La soluzione proposta dalla politica spagnola è stata quindi quella di importare immondizia dall’estero per compensare le restanti 300.000 tonnellate/anno mancanti. Questo fatto, oltre ad essere economicamente inefficiente, è aberrante per l’ambiente. Se da una parte è infatti paradossale che i cittadini vengano infatti puniti perchè riescono virtuosamente a ridurre la produzione di rifiuti anziché incrementarla, dall’altra si aggiungono ai costi ambientali di incenerimento dei rifiuti anche quelli di trasporto per migliaia e migliaia di chilometri (oltre all’ulteriore sperpero di preziose risorse fossili).

I responsabili politici non solo insistono a chiamare i rifiuti “combustibile”, ma si avventurano anche a trattare l’energia così prodotta come energia da fonti rinnovabili, con relativi certificati verdi ed incentivi governativi. Tuttavia,  solidi studi scientifici dimostrano come i furani e le diossine prodotte dall’incenerimento dei rifiuti abbiano pesanti ricadute sulla salute dei cittadini che risiedono nei dintorni degli inceneritori.

Son Reus è ad oggi il più grande inceneritore del Sud Europa, tanto che la stessa Greenpeace ha lanciato una campagna di informazione e sensibilizzazione dell’opinione pubblica contro l’impianto.

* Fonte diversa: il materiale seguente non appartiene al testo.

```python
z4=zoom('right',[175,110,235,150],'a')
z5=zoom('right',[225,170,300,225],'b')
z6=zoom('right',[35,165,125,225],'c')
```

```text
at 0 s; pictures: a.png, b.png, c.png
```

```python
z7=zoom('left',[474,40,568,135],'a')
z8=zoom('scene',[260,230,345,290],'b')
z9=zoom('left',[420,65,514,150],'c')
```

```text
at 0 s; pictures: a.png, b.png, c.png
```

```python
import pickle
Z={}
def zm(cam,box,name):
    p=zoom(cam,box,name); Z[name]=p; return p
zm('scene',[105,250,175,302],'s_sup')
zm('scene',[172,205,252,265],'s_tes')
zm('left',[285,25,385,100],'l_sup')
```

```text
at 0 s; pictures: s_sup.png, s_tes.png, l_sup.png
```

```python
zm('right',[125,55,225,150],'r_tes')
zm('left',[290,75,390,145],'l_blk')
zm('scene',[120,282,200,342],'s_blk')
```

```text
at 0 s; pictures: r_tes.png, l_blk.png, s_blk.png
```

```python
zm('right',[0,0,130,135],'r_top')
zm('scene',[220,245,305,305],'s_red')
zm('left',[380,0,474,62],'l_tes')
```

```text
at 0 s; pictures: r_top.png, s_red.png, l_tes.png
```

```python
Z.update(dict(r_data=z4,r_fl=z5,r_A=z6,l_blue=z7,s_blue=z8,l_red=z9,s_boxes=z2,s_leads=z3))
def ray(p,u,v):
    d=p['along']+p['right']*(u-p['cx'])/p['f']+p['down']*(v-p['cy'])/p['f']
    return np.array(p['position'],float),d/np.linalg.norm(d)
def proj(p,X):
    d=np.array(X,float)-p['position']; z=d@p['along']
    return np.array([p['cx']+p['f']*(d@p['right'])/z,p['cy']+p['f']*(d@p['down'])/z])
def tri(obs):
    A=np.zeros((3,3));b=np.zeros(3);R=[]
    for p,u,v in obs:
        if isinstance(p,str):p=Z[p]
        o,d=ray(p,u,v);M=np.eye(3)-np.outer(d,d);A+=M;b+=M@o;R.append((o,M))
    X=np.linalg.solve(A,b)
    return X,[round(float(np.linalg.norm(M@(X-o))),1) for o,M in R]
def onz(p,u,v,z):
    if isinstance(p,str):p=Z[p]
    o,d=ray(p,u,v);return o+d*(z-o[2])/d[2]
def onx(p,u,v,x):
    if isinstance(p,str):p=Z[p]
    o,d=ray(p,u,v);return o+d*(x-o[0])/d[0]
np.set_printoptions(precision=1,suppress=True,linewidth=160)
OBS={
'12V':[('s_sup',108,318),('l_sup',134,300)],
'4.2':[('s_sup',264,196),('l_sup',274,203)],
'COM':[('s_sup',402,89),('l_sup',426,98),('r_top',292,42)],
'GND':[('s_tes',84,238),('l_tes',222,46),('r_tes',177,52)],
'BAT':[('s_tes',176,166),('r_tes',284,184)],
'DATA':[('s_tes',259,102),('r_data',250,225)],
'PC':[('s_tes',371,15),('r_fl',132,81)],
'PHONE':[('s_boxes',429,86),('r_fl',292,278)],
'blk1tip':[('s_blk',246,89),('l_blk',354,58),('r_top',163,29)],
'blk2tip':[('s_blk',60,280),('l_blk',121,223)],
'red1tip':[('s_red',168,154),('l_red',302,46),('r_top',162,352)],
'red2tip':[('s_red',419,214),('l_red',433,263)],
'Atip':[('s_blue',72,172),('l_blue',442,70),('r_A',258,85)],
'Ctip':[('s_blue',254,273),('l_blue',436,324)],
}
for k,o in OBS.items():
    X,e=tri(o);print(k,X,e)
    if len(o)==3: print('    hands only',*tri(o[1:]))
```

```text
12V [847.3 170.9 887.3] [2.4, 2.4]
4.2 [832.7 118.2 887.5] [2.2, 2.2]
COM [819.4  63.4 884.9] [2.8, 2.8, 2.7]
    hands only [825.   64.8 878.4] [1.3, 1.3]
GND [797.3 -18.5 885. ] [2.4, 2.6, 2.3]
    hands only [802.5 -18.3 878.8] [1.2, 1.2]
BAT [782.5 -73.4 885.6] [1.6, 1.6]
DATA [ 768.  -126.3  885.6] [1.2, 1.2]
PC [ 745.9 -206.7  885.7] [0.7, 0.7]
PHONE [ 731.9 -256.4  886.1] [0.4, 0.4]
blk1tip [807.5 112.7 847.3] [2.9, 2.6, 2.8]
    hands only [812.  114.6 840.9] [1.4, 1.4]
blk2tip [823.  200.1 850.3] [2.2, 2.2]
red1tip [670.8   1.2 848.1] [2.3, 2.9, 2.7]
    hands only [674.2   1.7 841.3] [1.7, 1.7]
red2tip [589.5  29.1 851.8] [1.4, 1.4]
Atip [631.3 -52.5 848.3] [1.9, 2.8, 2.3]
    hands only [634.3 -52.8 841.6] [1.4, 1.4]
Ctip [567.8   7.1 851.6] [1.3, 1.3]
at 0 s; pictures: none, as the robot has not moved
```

Non ultima “perla” di questo affare è poi, come per la combustione del carbone, il business delle ceneri.

La cenere ottenuta dal processo di incenerimento, un vero concentrato di inquinanti, diviene preda degli appetiti delle imprese di costruzione, in quanto ne è autorizzato l’utilizzo come materiale inerte per la realizzazione di asfalti, laterizi, cemento.

Un modo “elegante” di nascondere le polveri sotto il tappeto, generando un’altra minaccia invisibile ai cittadini (tra l’altro già autorizzato anche per la “nostra” centrale ENEL).